Amortized Bayesian inference (ABI) with neural networks can solve probabilistic inverse problems orders of magnitude faster than classical methods. However, ABI is not yet sufficiently robust for widespread and safe application. When performing inference on observations outside the scope of the simulated training data, posterior approximations are likely to become highly biased, which cannot be corrected by additional simulations due to the bad pre-asymptotic behavior of current neural posterior estimators. In this paper, we propose a semi-supervised approach that enables training not only on labeled simulated data generated from the model, but also on \textit{unlabeled} data originating from any source, including real data. To achieve this, we leverage Bayesian self-consistency properties that can be transformed into strictly proper losses that do not require knowledge of ground-truth parameters. We test our approach on several real-world case studies, including applications to high-dimensional time-series and image data. Our results show that semi-supervised learning with unlabeled data drastically improves the robustness of ABI in the out-of-simulation regime.

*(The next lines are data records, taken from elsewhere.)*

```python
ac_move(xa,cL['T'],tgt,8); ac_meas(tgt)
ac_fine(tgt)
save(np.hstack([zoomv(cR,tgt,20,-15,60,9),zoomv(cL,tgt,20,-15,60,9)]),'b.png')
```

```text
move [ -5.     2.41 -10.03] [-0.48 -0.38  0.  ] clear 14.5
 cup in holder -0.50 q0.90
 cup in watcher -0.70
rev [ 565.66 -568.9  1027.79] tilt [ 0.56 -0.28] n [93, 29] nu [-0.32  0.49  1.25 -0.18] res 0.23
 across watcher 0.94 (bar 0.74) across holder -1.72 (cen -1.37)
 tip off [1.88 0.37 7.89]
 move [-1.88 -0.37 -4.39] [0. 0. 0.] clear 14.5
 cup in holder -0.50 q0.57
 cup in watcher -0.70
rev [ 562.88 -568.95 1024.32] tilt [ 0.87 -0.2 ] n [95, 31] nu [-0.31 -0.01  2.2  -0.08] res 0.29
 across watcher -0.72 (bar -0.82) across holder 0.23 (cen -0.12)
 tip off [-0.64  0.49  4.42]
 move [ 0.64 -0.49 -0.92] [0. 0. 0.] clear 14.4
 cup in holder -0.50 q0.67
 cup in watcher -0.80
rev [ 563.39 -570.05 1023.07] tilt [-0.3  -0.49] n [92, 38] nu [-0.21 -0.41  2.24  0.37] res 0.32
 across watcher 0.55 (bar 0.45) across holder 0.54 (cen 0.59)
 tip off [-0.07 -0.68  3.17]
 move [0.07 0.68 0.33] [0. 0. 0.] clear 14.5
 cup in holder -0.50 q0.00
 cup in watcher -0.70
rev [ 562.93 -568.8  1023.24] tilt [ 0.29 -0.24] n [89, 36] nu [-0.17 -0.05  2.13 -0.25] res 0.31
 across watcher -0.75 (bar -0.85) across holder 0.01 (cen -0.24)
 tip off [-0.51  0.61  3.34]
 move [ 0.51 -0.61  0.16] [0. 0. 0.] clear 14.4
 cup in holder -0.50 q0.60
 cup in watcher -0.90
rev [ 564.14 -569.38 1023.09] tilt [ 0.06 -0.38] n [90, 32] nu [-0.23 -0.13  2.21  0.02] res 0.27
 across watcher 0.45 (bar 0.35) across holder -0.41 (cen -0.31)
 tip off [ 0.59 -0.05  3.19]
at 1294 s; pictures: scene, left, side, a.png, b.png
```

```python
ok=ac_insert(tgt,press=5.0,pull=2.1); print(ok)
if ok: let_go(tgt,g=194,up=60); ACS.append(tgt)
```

Notably, inference remains accurate even when evaluated on observations far away from the labeled and unlabeled data seen during training.

Citation

TBD

Authors

Aayush Mishra, Daniel Habermann, Marvin Schmitt, Stefan T. Radev, Paul-Christian Bürkner

Instructions

  1. All the experiments are in the directory experiments:
  • multivariate_normal: Multivariate normal model
  • air_traffic: Forecasting air passenger traffic: an autoregressive model with predictors
  • hodgkin_huxley: Hodgkin-Huxley model of neuron activation
  • image_denoising: Bayesian denoising of MNIST images
  1. There are specific instructions within each experiment in the files README.md to run the experiments and to do inference.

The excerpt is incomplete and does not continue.